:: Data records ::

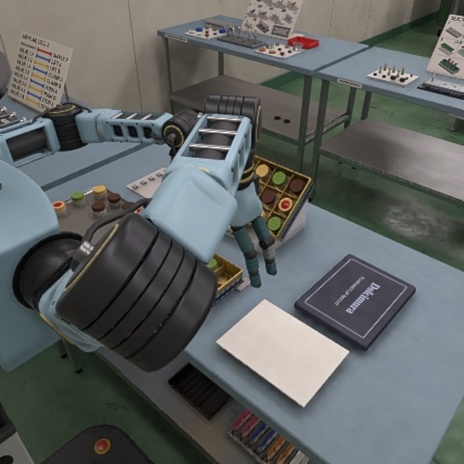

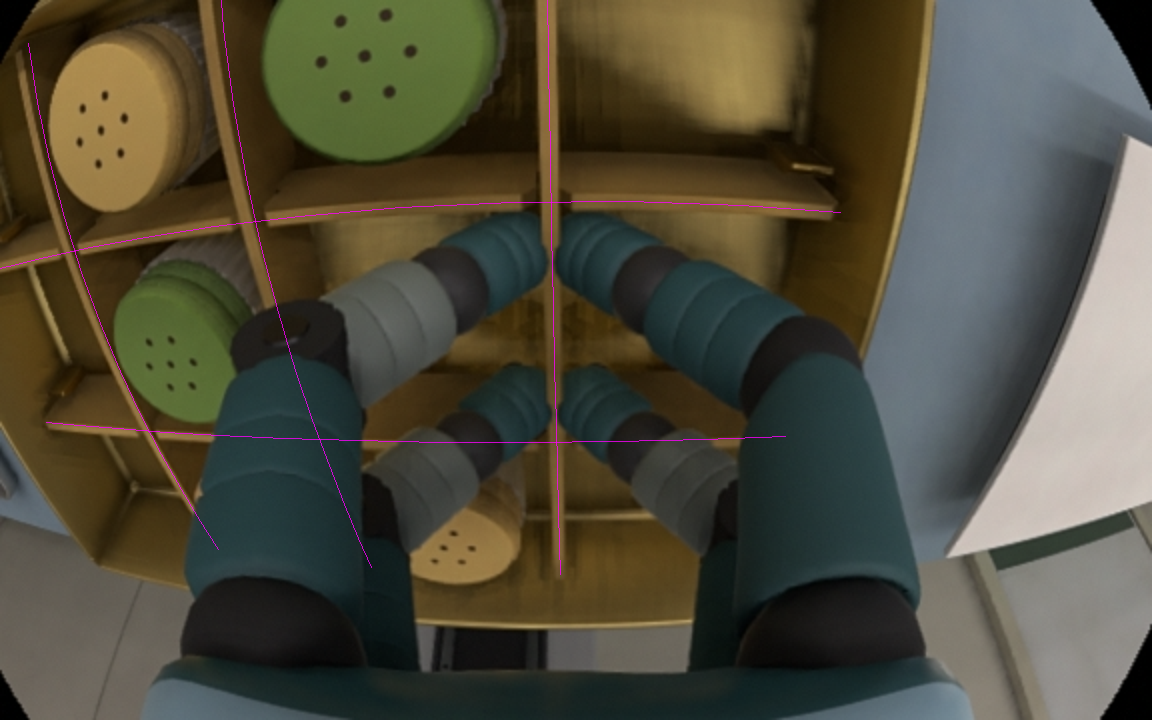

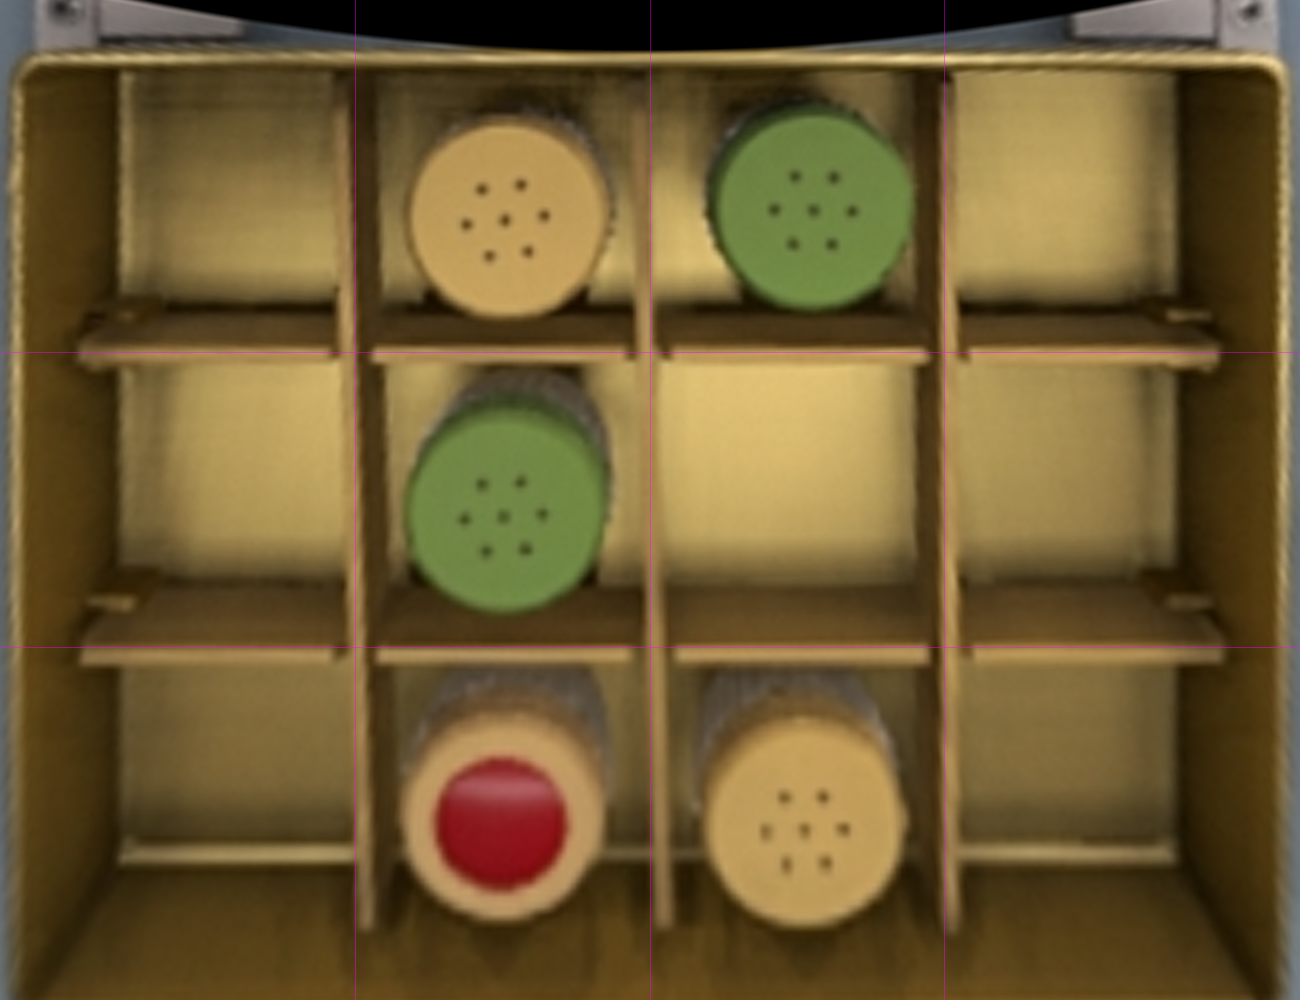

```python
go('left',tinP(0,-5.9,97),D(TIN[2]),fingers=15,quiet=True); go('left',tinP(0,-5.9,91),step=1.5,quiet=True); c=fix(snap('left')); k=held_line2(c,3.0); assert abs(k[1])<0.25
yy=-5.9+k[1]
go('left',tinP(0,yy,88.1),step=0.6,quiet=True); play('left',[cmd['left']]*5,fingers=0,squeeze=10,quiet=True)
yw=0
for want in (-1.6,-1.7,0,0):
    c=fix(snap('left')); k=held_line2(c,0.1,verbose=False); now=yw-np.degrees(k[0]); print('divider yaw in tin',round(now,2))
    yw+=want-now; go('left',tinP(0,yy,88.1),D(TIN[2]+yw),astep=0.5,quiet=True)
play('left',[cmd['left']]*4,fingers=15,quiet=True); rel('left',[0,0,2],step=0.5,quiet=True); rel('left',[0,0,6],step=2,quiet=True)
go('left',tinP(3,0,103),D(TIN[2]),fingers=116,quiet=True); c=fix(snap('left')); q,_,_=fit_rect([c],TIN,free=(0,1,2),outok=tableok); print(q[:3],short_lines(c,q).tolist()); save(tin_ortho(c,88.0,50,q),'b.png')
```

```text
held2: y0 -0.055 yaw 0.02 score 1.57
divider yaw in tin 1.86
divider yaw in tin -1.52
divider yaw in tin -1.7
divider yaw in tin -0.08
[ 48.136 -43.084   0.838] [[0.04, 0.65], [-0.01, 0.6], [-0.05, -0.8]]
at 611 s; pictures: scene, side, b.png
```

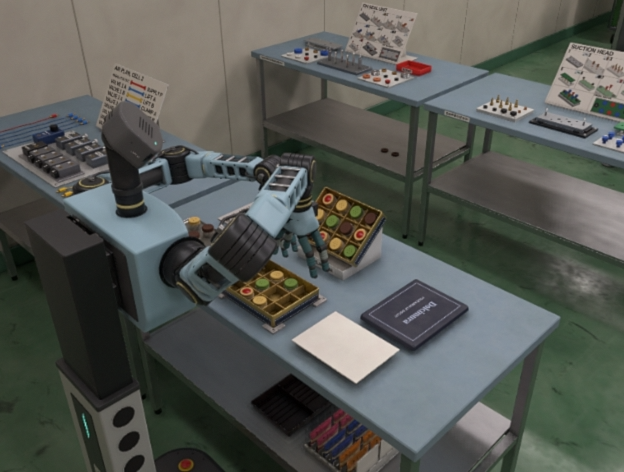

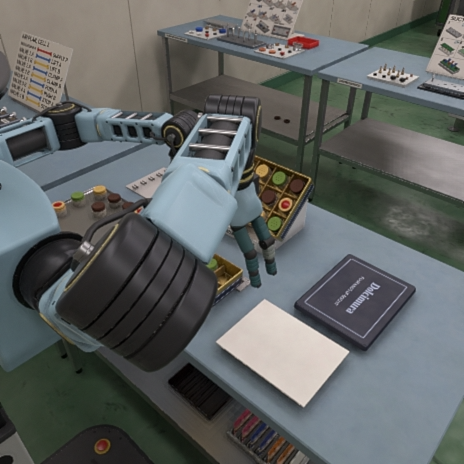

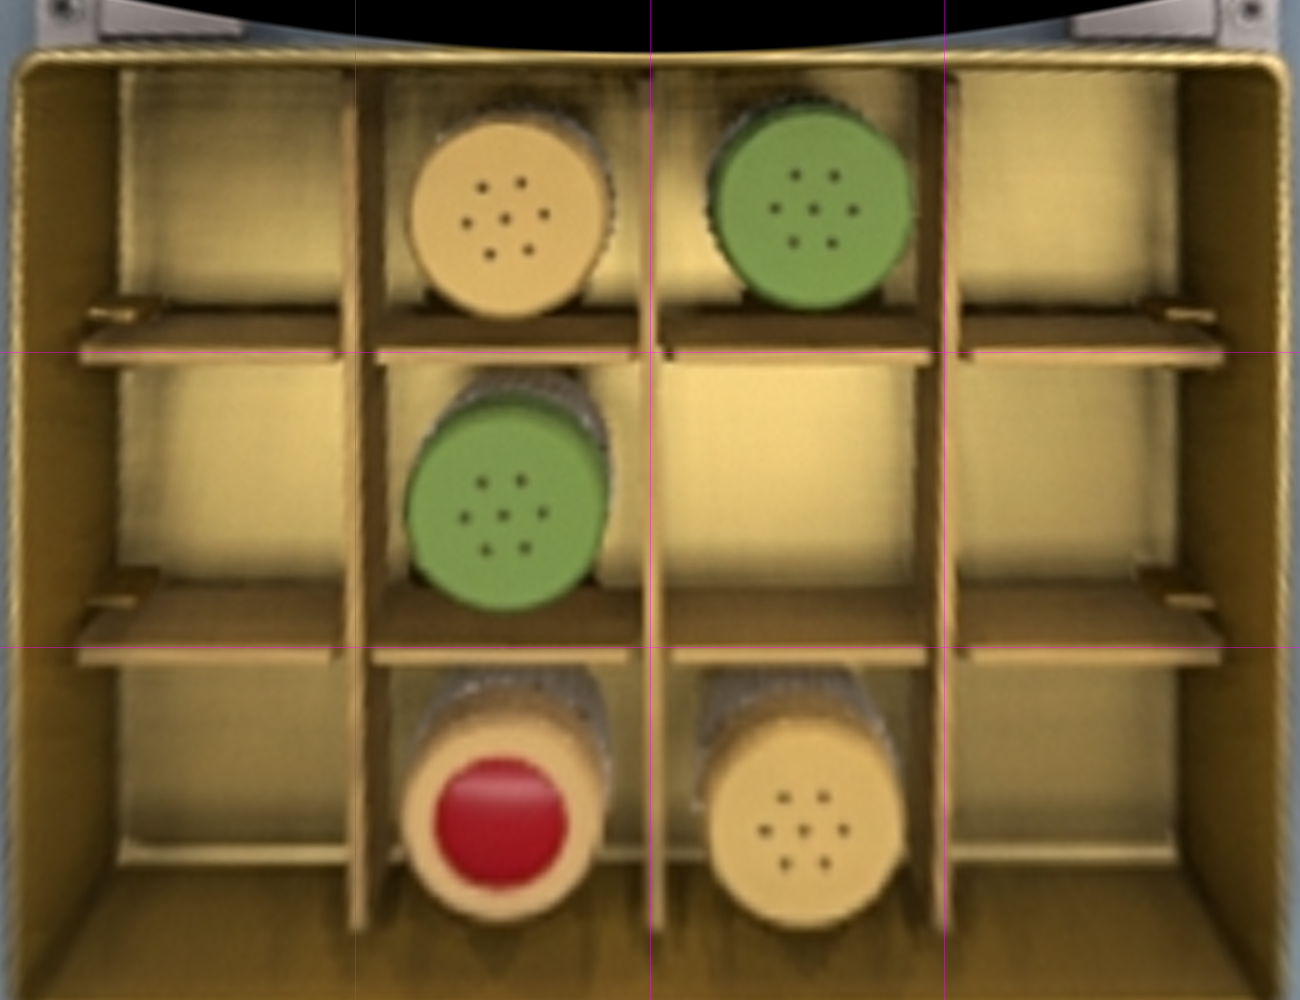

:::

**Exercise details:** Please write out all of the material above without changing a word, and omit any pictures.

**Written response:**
```python
go('left',tinP(0,-5.9,97),D(TIN[2]),fingers=15,quiet=True); go('left',tinP(0,-5.9,91),step=1.5,quiet=True); c=fix(snap('left')); k=held_line2(c,3.0); assert abs(k[1])<0.25
yy=-5.9+k[1]
go('left',tinP(0,yy,88.1),step=0.6,quiet=True); play('left',[cmd['left']]*5,fingers=0,squeeze=10,quiet=True)
yw=0
for want in (-1.6,-1.7,0,0):
    c=fix(snap('left')); k=held_line2(c,0.1,verbose=False); now=yw-np.degrees(k[0]); print('divider yaw in tin',round(now,2))
    yw+=want-now; go('left',tinP(0,yy,88.1),D(TIN[2]+yw),astep=0.5,quiet=True)
play('left',[cmd['left']]*4,fingers=15,quiet=True); rel('left',[0,0,2],step=0.5,quiet=True); rel('left',[0,0,6],step=2,quiet=True)
go('left',tinP(3,0,103),D(TIN[2]),fingers=116,quiet=True); c=fix(snap('left')); q,_,_=fit_rect([c],TIN,free=(0,1,2),outok=tableok); print(q[:3],short_lines(c,q).tolist()); save(tin_ortho(c,88.0,50,q),'b.png')
```

```text
held2: y0 -0.055 yaw 0.02 score 1.57
divider yaw in tin 1.86
divider yaw in tin -1.52
divider yaw in tin -1.7
divider yaw in tin -0.08
[ 48.136 -43.084   0.838] [[0.04, 0.65], [-0.01, 0.6], [-0.05, -0.8]]
at 611 s; pictures: scene, side, b.png
```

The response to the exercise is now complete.